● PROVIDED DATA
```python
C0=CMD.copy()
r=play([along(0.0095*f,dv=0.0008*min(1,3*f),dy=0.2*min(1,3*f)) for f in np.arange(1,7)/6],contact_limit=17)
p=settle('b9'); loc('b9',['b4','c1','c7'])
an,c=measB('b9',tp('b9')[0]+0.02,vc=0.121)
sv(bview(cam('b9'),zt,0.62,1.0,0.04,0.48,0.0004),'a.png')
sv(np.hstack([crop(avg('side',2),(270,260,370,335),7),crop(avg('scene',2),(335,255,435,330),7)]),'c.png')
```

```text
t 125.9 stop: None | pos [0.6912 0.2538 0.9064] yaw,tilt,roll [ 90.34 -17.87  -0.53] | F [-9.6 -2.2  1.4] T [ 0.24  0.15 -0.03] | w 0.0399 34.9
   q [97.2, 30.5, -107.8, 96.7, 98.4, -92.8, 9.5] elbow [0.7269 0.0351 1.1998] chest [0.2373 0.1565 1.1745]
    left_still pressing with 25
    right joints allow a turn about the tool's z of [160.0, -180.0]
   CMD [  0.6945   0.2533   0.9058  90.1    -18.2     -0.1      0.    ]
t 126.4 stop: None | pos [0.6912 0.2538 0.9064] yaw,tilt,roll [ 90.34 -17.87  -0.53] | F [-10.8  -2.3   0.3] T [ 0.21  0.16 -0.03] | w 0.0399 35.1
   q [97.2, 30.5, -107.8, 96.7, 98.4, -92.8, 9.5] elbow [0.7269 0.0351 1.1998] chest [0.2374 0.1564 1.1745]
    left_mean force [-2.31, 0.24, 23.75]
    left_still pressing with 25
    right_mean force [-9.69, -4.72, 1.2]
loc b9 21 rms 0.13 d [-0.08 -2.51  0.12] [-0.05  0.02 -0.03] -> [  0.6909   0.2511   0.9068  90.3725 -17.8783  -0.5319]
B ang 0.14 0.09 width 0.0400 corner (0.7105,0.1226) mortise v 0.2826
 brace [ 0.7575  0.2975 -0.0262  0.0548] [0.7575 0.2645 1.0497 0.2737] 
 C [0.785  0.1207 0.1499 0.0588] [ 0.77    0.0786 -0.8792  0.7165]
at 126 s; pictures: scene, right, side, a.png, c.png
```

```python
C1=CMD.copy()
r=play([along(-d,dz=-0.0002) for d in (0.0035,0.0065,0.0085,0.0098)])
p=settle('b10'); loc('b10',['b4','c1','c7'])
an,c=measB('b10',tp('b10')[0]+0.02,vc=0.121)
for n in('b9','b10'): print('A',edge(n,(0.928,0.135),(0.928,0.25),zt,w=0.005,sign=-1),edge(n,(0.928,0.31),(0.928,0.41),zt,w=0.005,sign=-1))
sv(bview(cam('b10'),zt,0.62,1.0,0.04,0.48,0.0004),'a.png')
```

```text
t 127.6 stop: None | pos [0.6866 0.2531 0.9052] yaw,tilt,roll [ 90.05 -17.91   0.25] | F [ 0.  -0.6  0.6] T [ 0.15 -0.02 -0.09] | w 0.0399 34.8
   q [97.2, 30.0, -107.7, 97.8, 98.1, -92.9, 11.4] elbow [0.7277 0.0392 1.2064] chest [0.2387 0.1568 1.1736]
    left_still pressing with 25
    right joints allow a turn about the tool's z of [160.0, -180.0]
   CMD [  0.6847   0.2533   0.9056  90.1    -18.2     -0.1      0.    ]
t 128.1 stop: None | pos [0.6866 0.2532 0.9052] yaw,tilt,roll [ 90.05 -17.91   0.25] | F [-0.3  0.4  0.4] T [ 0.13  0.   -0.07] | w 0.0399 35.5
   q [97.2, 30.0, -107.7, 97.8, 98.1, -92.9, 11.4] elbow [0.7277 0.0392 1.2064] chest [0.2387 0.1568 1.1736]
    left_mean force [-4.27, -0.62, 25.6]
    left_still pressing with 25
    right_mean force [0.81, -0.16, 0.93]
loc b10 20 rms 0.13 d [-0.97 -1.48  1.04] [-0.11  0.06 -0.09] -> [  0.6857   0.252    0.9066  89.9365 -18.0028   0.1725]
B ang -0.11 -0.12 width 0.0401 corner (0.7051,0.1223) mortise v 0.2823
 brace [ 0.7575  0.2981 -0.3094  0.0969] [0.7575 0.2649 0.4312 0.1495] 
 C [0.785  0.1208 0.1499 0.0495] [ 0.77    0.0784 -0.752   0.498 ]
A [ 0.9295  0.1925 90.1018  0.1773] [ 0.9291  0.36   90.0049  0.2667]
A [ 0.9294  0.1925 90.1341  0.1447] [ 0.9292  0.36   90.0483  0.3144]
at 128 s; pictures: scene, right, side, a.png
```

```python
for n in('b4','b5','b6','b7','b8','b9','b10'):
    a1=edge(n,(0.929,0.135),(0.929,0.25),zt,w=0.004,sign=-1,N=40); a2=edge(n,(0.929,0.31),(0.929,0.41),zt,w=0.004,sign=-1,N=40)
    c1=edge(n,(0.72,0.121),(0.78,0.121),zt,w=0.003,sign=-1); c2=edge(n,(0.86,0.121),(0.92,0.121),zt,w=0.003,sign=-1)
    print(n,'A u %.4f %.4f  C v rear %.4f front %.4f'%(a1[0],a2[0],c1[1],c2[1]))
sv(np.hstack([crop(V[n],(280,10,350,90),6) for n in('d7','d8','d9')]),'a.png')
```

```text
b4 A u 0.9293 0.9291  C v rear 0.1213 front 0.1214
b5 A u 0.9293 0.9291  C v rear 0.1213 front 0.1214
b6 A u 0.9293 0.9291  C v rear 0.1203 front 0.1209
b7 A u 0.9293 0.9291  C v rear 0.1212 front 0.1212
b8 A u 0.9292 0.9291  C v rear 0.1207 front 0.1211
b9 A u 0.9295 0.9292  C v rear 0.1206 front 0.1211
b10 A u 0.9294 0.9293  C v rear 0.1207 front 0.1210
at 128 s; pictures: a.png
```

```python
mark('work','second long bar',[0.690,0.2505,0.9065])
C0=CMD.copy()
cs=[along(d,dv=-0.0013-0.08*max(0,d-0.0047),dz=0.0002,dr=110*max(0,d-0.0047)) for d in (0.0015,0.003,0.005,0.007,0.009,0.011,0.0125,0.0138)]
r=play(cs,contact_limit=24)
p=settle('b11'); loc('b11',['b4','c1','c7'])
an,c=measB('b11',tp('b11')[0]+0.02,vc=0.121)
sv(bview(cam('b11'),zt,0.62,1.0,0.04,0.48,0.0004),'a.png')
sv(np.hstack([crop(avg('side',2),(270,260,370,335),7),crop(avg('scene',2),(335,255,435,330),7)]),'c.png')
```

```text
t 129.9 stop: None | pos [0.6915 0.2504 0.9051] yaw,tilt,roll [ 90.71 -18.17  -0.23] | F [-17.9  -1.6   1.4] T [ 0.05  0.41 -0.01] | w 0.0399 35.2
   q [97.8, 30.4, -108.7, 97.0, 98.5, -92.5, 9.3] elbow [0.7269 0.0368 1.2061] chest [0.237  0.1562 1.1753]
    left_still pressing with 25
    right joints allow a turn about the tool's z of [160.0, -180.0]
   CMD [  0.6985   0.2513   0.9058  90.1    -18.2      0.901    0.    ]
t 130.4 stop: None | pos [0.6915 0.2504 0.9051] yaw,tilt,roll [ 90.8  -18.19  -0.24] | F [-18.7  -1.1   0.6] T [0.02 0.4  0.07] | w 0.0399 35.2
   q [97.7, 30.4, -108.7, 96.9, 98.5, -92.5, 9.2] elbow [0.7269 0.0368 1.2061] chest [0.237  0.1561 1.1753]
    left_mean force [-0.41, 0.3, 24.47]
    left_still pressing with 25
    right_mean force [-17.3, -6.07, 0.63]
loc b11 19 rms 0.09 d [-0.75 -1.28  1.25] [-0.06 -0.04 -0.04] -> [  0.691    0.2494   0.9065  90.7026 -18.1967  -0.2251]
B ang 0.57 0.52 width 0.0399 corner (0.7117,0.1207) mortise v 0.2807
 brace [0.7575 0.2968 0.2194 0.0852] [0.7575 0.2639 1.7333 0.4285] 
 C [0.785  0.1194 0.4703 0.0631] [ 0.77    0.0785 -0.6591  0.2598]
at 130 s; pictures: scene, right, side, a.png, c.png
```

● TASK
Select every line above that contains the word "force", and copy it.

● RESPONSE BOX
    left_mean force [-2.31, 0.24, 23.75]
    right_mean force [-9.69, -4.72, 1.2]
    left_mean force [-4.27, -0.62, 25.6]
    right_mean force [0.81, -0.16, 0.93]
    left_mean force [-0.41, 0.3, 24.47]
    right_mean force [-17.3, -6.07, 0.63]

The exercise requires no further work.